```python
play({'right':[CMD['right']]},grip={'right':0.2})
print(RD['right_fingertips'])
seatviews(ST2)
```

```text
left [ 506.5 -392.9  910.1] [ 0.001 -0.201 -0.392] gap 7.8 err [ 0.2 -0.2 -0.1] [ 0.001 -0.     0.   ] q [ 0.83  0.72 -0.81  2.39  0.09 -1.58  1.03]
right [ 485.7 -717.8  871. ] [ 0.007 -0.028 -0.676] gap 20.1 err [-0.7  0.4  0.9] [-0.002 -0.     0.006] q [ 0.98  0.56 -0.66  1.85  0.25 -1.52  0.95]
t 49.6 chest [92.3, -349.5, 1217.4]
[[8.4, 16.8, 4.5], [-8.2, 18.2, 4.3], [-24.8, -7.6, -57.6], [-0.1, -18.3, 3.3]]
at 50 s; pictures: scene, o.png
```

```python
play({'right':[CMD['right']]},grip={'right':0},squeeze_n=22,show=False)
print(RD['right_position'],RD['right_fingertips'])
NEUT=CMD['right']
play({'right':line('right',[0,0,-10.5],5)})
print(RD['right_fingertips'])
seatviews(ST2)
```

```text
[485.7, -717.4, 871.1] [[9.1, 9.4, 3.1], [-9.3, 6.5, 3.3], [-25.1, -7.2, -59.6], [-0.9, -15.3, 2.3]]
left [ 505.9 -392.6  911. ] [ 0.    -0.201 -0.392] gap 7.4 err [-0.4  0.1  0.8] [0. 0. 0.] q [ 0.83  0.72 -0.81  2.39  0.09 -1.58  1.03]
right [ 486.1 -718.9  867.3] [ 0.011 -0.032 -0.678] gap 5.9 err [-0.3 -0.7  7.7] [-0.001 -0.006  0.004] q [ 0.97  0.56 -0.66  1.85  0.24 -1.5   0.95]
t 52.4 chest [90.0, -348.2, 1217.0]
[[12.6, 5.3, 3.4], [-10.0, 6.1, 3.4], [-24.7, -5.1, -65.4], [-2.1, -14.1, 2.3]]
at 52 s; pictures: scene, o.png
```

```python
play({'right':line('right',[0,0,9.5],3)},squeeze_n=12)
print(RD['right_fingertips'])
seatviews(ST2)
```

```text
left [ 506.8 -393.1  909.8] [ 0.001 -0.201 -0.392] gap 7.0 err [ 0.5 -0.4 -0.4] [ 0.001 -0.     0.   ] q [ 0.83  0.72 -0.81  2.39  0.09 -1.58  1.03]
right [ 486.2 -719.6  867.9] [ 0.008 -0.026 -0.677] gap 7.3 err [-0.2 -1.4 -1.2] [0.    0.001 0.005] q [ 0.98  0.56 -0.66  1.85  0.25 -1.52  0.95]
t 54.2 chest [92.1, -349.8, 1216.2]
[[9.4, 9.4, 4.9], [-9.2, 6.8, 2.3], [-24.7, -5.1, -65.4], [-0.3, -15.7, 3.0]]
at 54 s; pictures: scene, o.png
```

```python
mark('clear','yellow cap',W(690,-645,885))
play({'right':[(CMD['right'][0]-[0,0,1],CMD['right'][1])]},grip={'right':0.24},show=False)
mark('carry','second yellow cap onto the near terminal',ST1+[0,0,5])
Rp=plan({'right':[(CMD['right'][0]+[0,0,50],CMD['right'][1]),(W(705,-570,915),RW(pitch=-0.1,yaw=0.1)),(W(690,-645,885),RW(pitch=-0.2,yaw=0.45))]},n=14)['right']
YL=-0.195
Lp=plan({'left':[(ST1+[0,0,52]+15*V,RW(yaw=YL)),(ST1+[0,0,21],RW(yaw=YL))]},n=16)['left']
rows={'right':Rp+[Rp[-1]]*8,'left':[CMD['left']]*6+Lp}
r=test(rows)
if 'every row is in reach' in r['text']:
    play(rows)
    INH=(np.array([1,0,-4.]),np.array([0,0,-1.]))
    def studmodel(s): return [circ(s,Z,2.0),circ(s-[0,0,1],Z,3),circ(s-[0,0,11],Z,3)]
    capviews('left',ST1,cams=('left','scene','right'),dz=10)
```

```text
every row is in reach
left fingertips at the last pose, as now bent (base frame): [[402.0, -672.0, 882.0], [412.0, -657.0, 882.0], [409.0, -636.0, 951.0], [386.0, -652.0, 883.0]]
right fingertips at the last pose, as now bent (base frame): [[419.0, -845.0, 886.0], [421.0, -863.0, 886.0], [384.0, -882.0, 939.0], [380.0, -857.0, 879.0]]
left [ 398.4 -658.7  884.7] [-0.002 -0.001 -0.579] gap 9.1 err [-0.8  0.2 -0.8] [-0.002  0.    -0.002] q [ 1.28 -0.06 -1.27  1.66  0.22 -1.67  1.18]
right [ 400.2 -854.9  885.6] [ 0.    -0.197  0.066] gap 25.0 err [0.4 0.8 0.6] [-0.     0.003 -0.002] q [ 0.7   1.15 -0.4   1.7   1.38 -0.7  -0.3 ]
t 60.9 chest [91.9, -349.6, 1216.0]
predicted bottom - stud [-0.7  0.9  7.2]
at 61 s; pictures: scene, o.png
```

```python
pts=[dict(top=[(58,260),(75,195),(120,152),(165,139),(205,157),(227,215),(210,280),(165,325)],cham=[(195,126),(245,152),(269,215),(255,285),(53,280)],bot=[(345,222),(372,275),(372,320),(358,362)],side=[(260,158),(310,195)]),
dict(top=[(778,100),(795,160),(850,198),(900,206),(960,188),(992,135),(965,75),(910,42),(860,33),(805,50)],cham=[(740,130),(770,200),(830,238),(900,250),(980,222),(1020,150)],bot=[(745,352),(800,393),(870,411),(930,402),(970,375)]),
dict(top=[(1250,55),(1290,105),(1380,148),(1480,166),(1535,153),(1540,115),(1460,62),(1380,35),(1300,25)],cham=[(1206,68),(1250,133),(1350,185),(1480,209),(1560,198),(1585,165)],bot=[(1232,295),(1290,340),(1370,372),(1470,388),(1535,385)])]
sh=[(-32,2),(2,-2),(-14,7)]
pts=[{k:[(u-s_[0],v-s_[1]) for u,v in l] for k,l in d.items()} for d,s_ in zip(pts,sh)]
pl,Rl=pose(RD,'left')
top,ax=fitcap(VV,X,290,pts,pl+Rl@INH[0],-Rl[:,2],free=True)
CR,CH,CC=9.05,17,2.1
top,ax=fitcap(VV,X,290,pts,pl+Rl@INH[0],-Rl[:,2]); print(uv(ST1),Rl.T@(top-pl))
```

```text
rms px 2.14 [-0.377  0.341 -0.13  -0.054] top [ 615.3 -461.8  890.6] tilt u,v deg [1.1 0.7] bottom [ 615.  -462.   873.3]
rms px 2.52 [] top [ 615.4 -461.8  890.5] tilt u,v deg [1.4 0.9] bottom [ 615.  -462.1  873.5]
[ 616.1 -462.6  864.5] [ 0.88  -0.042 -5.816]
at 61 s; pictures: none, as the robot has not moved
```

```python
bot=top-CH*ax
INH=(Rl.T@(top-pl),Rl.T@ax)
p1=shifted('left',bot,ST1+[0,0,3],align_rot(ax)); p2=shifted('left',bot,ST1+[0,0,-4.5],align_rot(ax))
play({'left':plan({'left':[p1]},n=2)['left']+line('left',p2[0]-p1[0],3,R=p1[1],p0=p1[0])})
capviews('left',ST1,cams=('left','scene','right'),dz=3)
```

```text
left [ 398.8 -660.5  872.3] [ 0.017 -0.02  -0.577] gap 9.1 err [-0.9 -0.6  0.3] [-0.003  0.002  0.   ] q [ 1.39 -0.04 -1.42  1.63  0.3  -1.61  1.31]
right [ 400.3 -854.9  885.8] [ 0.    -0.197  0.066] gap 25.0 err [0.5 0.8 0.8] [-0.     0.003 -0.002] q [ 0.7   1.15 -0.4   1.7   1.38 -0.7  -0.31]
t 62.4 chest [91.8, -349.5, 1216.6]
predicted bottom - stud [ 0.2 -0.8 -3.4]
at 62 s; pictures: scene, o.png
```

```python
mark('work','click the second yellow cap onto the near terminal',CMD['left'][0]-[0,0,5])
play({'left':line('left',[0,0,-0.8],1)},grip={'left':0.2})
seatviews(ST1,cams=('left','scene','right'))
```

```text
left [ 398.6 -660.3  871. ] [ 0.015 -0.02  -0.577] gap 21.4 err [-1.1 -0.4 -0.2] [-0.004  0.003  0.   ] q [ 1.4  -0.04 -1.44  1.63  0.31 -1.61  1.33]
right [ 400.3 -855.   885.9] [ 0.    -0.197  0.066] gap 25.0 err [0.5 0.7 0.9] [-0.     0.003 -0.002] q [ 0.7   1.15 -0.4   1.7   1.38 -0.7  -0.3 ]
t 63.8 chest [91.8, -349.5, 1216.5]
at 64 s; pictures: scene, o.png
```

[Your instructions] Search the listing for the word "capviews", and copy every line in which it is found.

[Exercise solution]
    capviews('left',ST1,cams=('left','scene','right'),dz=10)
capviews('left',ST1,cams=('left','scene','right'),dz=3)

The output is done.